Grete schob Zucker und Heringe über die Zonengrenze, sie tauschte Butter aus Brandenburg gegen Spielzeug aus dem Erzgebirge und das Spielzeug wieder gegen Brot. Sie zog Schweine auf, die wurden krank, sie versuchte es mit einer Nutriafarm, bis der Pelzmarkt in der sowjetischen Zone zusammenbrach, sie fuhr mit dem Fahrrad und großen Taschen über die Demarkationslinien, wurde verhaftet, floh.
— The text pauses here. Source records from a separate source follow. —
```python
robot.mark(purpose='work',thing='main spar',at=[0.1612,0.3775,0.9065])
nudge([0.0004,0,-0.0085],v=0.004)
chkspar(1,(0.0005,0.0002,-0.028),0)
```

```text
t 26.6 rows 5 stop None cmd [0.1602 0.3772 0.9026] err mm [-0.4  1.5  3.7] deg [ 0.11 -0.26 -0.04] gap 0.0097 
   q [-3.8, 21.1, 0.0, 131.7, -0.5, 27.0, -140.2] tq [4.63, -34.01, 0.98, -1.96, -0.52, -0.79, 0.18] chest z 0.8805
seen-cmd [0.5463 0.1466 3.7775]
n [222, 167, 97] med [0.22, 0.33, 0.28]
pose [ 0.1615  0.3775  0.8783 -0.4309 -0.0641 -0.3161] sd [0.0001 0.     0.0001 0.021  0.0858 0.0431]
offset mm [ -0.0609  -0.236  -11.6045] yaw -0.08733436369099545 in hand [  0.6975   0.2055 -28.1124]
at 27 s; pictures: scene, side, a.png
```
Sie überlebte die schweren Jahre, ihre Eltern und die Kinder ebenso.

1948 kam ihr Mann aus der Gefangenschaft wieder, und nun war er es, der sich um das Geld zu kümmern hatte. Sie kümmerte sich entscheidungsfreudig um den Rest. – „Max, wir brauchen einen Swimmingpool“ – „Aber Grete, woher sollen wir denn die Pumpe nehmen? Und wie soll man das dicht bekommen?“ – „Grab du die Grube! Ich kümmere mich schon.“ Sie lebten zwar in der DDR, einem Land, in dem man gut tat, den Swimmingpool als Relikt überkommener bürgerlicher Vergnügungssucht zu betrachten, doch wenn Grete Prang sich etwas in den Kopf gesetzt hatte, gab es kein Halten. Sie schickte ihren Sohn los, die Pumpe unter größten Mühen zu besorgen, die Folien zum Abdichten schweißte sie mit dem Bügeleisen zusammen.
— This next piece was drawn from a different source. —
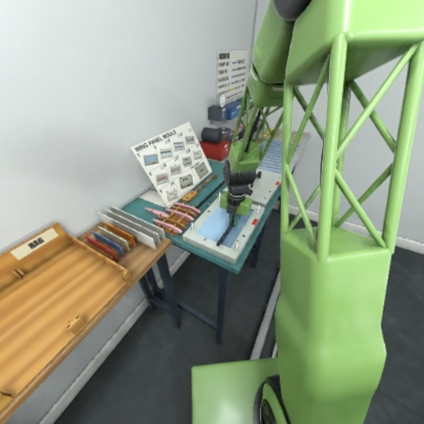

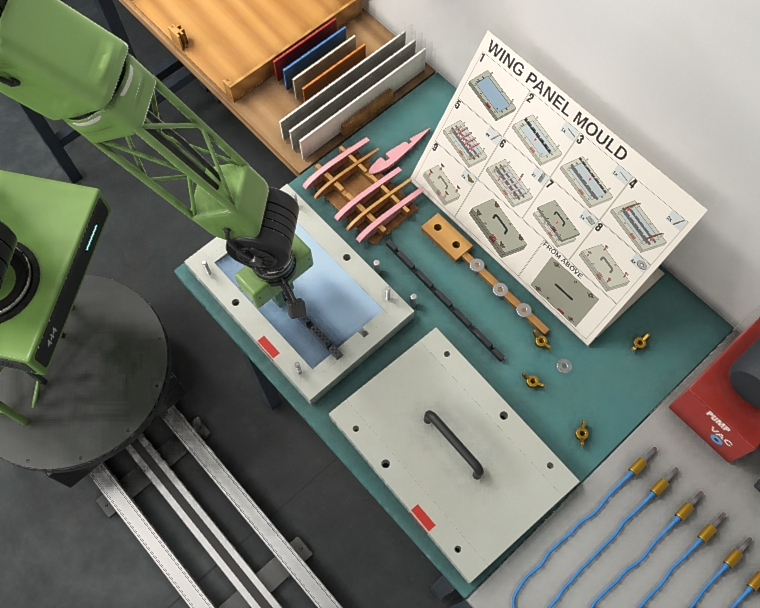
1993 war sie war noch einmal in der alten Heimat. Das Apollo-Theater in Königsberg gab es noch, die Straße, in der sie gewohnt hatte, nicht mehr. Viel wichtiger war aber das Gut in Heinrichswalde, wo sie Max Prang kennen gelernt hatte. Grete ist mit ihrem Sohn durchs Unkraut gestapft – und fand es nicht. Verschwunden. Alles weg. Die Häuser, die Erinnerung, wo sie gestanden haben könnten. Die schönsten Monate ihres Lebens hatte sie hier verbracht.

Man könnte meinen, Grete Prangs Leben sei ähnlich unstet und wechselhaft verlaufen wie das ihres Vaters – so etwas setze sich eben über Generationen fort. Sie mag eine selbstbewusste, tatkräftige Person gewesen sein. Doch ihr Jahrhundert war tatkräftiger. Ihr Vater war ein genialer Hallodri, sie hätte sich das nie leisten können.